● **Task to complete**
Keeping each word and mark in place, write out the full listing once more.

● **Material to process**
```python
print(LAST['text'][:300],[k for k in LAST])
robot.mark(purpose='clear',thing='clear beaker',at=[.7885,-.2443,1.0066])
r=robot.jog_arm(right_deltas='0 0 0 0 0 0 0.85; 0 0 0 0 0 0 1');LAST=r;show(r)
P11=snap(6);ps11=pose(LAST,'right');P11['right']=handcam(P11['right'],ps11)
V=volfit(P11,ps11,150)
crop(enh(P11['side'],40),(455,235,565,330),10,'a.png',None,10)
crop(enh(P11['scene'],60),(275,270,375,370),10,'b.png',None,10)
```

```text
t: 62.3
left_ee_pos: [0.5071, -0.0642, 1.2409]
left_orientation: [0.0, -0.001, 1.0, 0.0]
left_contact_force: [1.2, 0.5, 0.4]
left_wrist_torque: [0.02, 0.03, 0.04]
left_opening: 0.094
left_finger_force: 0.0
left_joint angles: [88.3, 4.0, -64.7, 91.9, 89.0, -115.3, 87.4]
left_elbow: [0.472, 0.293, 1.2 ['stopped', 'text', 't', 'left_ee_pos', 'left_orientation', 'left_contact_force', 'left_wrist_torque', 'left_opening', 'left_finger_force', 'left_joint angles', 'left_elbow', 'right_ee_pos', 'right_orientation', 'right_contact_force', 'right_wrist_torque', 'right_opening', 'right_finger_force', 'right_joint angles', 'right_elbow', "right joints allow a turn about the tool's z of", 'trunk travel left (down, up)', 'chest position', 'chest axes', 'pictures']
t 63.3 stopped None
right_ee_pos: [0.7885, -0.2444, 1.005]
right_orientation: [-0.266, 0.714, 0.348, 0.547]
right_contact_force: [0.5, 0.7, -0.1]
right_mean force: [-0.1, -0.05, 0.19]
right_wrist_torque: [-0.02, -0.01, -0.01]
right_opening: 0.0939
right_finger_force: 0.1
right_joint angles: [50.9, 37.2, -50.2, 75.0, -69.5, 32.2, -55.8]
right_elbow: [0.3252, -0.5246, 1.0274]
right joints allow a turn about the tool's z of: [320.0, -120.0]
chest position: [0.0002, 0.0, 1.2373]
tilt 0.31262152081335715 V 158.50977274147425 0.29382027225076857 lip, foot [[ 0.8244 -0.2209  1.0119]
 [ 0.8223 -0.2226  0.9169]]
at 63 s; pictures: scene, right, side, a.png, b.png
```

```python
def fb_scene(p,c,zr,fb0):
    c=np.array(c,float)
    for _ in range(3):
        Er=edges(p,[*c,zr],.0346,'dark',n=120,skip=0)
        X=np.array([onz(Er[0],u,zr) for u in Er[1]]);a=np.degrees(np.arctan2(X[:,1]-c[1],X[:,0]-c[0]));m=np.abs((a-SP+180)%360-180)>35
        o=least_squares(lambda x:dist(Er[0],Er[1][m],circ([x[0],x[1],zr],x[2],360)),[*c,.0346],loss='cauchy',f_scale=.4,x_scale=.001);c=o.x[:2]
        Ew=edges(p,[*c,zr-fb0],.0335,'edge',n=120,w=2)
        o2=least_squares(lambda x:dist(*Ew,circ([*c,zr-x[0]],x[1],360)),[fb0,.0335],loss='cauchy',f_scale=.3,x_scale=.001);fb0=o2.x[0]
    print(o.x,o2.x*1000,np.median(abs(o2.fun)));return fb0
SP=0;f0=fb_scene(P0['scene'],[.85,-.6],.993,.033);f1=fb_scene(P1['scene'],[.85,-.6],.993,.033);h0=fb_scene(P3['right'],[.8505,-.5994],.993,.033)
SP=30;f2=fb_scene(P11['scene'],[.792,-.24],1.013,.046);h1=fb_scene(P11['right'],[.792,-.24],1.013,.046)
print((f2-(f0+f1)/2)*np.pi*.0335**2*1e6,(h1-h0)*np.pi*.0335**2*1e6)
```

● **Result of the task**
```python
print(LAST['text'][:300],[k for k in LAST])
robot.mark(purpose='clear',thing='clear beaker',at=[.7885,-.2443,1.0066])
r=robot.jog_arm(right_deltas='0 0 0 0 0 0 0.85; 0 0 0 0 0 0 1');LAST=r;show(r)
P11=snap(6);ps11=pose(LAST,'right');P11['right']=handcam(P11['right'],ps11)
V=volfit(P11,ps11,150)
crop(enh(P11['side'],40),(455,235,565,330),10,'a.png',None,10)
crop(enh(P11['scene'],60),(275,270,375,370),10,'b.png',None,10)
```

```text
t: 62.3
left_ee_pos: [0.5071, -0.0642, 1.2409]
left_orientation: [0.0, -0.001, 1.0, 0.0]
left_contact_force: [1.2, 0.5, 0.4]
left_wrist_torque: [0.02, 0.03, 0.04]
left_opening: 0.094
left_finger_force: 0.0
left_joint angles: [88.3, 4.0, -64.7, 91.9, 89.0, -115.3, 87.4]
left_elbow: [0.472, 0.293, 1.2 ['stopped', 'text', 't', 'left_ee_pos', 'left_orientation', 'left_contact_force', 'left_wrist_torque', 'left_opening', 'left_finger_force', 'left_joint angles', 'left_elbow', 'right_ee_pos', 'right_orientation', 'right_contact_force', 'right_wrist_torque', 'right_opening', 'right_finger_force', 'right_joint angles', 'right_elbow', "right joints allow a turn about the tool's z of", 'trunk travel left (down, up)', 'chest position', 'chest axes', 'pictures']
t 63.3 stopped None
right_ee_pos: [0.7885, -0.2444, 1.005]
right_orientation: [-0.266, 0.714, 0.348, 0.547]
right_contact_force: [0.5, 0.7, -0.1]
right_mean force: [-0.1, -0.05, 0.19]
right_wrist_torque: [-0.02, -0.01, -0.01]
right_opening: 0.0939
right_finger_force: 0.1
right_joint angles: [50.9, 37.2, -50.2, 75.0, -69.5, 32.2, -55.8]
right_elbow: [0.3252, -0.5246, 1.0274]
right joints allow a turn about the tool's z of: [320.0, -120.0]
chest position: [0.0002, 0.0, 1.2373]
tilt 0.31262152081335715 V 158.50977274147425 0.29382027225076857 lip, foot [[ 0.8244 -0.2209  1.0119]
 [ 0.8223 -0.2226  0.9169]]
at 63 s; pictures: scene, right, side, a.png, b.png
```

```python
def fb_scene(p,c,zr,fb0):
    c=np.array(c,float)
    for _ in range(3):
        Er=edges(p,[*c,zr],.0346,'dark',n=120,skip=0)
        X=np.array([onz(Er[0],u,zr) for u in Er[1]]);a=np.degrees(np.arctan2(X[:,1]-c[1],X[:,0]-c[0]));m=np.abs((a-SP+180)%360-180)>35
        o=least_squares(lambda x:dist(Er[0],Er[1][m],circ([x[0],x[1],zr],x[2],360)),[*c,.0346],loss='cauchy',f_scale=.4,x_scale=.001);c=o.x[:2]
        Ew=edges(p,[*c,zr-fb0],.0335,'edge',n=120,w=2)
        o2=least_squares(lambda x:dist(*Ew,circ([*c,zr-x[0]],x[1],360)),[fb0,.0335],loss='cauchy',f_scale=.3,x_scale=.001);fb0=o2.x[0]
    print(o.x,o2.x*1000,np.median(abs(o2.fun)));return fb0
SP=0;f0=fb_scene(P0['scene'],[.85,-.6],.993,.033);f1=fb_scene(P1['scene'],[.85,-.6],.993,.033);h0=fb_scene(P3['right'],[.8505,-.5994],.993,.033)
SP=30;f2=fb_scene(P11['scene'],[.792,-.24],1.013,.046);h1=fb_scene(P11['right'],[.792,-.24],1.013,.046)
print((f2-(f0+f1)/2)*np.pi*.0335**2*1e6,(h1-h0)*np.pi*.0335**2*1e6)
```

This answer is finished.